Confusion Abounds Regarding Weight Loss and Exercise
So there's A LOT of confusion about exercise as related to weight loss. Many of the patients I see that desire to lose body fat are either not exercising, or engaging in inappropriate activities. Our bodies are designed to move, but our lifestyles tend to push us into sedentary roles where we sit in traffic, sit at desks, then sit on the couch watching TV. When people do engage in exercise they may go from those sedentary roles to intense workouts involving hot yoga, spinning, and aerobics classes. These patients have all kinds of gym memberships, buy flashy equipment, and try every kooky diet. When they don't lose the fat they get frustrated. I've found through personal experience and working with patients that weight loss does not have to involve heroic steps. It can be done effectively using easy, gentle, and enjoyable means. Just by incorporating movement and gracefully moderating the diet we can achieve powerful results!

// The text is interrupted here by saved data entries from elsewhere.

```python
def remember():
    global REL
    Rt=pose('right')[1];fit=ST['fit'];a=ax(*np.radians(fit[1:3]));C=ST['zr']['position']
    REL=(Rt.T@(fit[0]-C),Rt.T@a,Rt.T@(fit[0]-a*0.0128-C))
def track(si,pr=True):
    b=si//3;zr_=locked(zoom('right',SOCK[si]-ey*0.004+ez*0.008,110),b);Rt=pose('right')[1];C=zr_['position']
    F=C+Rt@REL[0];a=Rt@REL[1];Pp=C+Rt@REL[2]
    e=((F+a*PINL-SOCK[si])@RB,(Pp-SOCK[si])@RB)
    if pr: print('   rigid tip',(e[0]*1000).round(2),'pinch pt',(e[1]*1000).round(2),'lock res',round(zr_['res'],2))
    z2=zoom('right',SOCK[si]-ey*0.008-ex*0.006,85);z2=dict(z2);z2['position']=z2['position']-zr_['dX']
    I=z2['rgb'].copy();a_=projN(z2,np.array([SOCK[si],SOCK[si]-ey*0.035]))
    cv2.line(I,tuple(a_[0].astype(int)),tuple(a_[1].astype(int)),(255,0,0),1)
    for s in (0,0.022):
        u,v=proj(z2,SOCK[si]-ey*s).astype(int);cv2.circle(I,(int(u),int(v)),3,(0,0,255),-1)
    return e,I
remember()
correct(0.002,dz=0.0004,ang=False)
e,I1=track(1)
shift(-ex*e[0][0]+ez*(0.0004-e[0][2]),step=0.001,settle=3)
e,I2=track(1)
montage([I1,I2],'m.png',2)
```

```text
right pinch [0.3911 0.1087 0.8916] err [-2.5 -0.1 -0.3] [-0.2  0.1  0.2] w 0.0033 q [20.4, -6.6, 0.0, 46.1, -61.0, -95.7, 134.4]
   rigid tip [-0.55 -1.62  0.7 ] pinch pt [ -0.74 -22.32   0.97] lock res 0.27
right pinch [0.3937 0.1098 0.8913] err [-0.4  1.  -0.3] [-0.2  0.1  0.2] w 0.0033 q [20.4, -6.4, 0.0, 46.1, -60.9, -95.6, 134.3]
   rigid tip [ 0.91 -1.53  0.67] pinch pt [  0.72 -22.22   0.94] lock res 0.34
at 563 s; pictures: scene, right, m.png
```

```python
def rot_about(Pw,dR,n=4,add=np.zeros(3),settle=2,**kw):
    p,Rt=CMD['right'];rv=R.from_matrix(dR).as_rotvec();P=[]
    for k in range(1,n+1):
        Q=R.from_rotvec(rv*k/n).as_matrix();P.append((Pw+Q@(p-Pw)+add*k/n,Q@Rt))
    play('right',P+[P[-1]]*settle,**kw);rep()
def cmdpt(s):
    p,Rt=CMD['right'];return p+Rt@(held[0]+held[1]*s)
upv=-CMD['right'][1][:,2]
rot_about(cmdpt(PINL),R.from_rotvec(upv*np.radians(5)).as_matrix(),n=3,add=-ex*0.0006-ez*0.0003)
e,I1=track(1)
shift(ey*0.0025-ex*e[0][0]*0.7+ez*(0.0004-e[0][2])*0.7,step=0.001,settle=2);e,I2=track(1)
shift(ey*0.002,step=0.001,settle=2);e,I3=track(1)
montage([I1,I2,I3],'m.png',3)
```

Tailoring Exercise Programs for Weight Loss
After ruling out limiting factors like arthritis, back pain, and other challenges, we start with a baseline prescription of at least 20-30 minutes of a brisk walk each day... Most authorities like the World Health Organization (WHO) and American Heart Association recommend something like this:
150 minutes a week of moderate aerobic activity. Thirty or so minutes a day, five days a week. That means a good walk -at an intensity where one may hold a conversation with another while doing it... A lot interplay happens here and responses can vary if patients are on meds like beta blockers or corticosteroids.
Importance of Staying in Aerobic Zone
Starting out, unconditioned folks need to keep the intensity lower to stay in the fat burning range and not strain themselves. After a few weeks they'll naturally start to desire a faster speed and longer duration.
We keep the exertion at the level where one can still hold a conversation because we want to stay in an aerobic fat-burning mode. Increasing things too soon will push us into the anaerobic sugar-burning zone. Burning sugar may be ok when we are doing cardio, but won't help us that much in leaning up. Intense spinning, swimming, running, etc. are probably not appropriate now.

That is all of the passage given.